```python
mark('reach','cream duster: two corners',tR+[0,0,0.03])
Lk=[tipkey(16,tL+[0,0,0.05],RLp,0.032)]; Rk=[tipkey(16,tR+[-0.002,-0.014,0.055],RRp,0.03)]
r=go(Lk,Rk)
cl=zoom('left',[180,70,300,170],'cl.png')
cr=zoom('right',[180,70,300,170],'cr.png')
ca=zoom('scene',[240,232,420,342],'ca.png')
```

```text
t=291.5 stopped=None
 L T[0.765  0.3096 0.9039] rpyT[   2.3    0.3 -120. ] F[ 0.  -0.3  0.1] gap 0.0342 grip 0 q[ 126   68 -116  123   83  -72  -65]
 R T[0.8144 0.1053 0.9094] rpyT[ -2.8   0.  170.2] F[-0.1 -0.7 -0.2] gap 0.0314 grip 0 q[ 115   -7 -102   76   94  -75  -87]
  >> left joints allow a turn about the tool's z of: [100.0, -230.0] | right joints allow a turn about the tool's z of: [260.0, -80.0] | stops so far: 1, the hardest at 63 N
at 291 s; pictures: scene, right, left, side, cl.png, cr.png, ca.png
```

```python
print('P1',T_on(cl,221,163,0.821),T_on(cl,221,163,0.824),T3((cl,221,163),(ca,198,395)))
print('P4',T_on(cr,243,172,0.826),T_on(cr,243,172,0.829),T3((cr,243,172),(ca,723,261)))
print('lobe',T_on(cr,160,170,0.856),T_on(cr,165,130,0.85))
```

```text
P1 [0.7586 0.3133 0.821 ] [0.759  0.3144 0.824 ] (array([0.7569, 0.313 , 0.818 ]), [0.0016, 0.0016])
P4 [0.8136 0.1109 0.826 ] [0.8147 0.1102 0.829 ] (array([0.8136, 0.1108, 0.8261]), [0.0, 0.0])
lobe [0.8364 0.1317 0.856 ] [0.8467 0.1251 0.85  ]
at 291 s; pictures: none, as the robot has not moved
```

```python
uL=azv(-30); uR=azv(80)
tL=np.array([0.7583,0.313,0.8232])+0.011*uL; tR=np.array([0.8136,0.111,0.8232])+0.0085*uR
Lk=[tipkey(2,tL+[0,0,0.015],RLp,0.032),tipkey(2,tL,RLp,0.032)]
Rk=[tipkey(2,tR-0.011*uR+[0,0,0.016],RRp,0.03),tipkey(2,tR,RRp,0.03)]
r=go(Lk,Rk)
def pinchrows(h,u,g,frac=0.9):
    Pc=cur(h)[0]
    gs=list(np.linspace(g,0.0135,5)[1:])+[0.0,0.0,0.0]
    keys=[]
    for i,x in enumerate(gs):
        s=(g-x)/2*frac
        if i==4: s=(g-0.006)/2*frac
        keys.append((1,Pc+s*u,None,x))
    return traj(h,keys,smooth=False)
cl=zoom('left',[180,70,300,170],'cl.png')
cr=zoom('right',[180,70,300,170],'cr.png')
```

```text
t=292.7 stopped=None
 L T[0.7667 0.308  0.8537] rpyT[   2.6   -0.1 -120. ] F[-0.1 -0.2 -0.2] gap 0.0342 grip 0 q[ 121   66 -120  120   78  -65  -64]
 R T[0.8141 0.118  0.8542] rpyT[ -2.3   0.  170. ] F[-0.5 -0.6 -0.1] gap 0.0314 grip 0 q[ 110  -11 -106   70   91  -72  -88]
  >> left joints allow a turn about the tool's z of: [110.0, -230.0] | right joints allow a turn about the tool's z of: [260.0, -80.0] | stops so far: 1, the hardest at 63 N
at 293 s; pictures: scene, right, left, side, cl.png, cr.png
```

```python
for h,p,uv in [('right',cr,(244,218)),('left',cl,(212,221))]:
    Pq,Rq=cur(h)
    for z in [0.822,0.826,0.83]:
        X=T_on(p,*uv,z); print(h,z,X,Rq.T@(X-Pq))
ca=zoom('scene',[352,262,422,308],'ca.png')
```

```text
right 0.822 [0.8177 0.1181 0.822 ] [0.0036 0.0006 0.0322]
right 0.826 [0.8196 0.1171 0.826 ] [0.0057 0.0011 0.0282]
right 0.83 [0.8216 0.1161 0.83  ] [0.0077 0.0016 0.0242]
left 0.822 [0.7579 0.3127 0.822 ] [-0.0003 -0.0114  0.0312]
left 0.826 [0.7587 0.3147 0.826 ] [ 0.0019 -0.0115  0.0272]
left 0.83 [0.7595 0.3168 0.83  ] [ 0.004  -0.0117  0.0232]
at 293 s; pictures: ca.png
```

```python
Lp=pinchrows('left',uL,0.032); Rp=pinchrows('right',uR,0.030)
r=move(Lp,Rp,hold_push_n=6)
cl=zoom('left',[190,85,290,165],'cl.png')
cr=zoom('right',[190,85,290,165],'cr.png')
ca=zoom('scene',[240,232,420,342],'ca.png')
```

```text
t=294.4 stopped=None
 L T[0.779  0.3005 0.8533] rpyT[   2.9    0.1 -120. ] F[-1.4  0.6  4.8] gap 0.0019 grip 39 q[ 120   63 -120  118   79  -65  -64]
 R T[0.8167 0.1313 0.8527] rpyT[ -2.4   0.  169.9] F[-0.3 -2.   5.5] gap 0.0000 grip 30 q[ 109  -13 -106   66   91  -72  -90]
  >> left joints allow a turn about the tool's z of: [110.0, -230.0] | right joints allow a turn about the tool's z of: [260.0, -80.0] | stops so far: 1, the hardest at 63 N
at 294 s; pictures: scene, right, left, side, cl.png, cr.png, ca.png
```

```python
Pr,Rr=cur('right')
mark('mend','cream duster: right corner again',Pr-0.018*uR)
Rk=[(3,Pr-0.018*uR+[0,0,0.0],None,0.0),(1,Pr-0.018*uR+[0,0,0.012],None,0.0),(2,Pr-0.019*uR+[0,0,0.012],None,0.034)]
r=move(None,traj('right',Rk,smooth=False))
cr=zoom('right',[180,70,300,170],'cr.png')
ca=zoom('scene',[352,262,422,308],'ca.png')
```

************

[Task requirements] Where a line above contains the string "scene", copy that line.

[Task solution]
ca=zoom('scene',[240,232,420,342],'ca.png')
at 291 s; pictures: scene, right, left, side, cl.png, cr.png, ca.png
at 293 s; pictures: scene, right, left, side, cl.png, cr.png
ca=zoom('scene',[352,262,422,308],'ca.png')
ca=zoom('scene',[240,232,420,342],'ca.png')
at 294 s; pictures: scene, right, left, side, cl.png, cr.png, ca.png
ca=zoom('scene',[352,262,422,308],'ca.png')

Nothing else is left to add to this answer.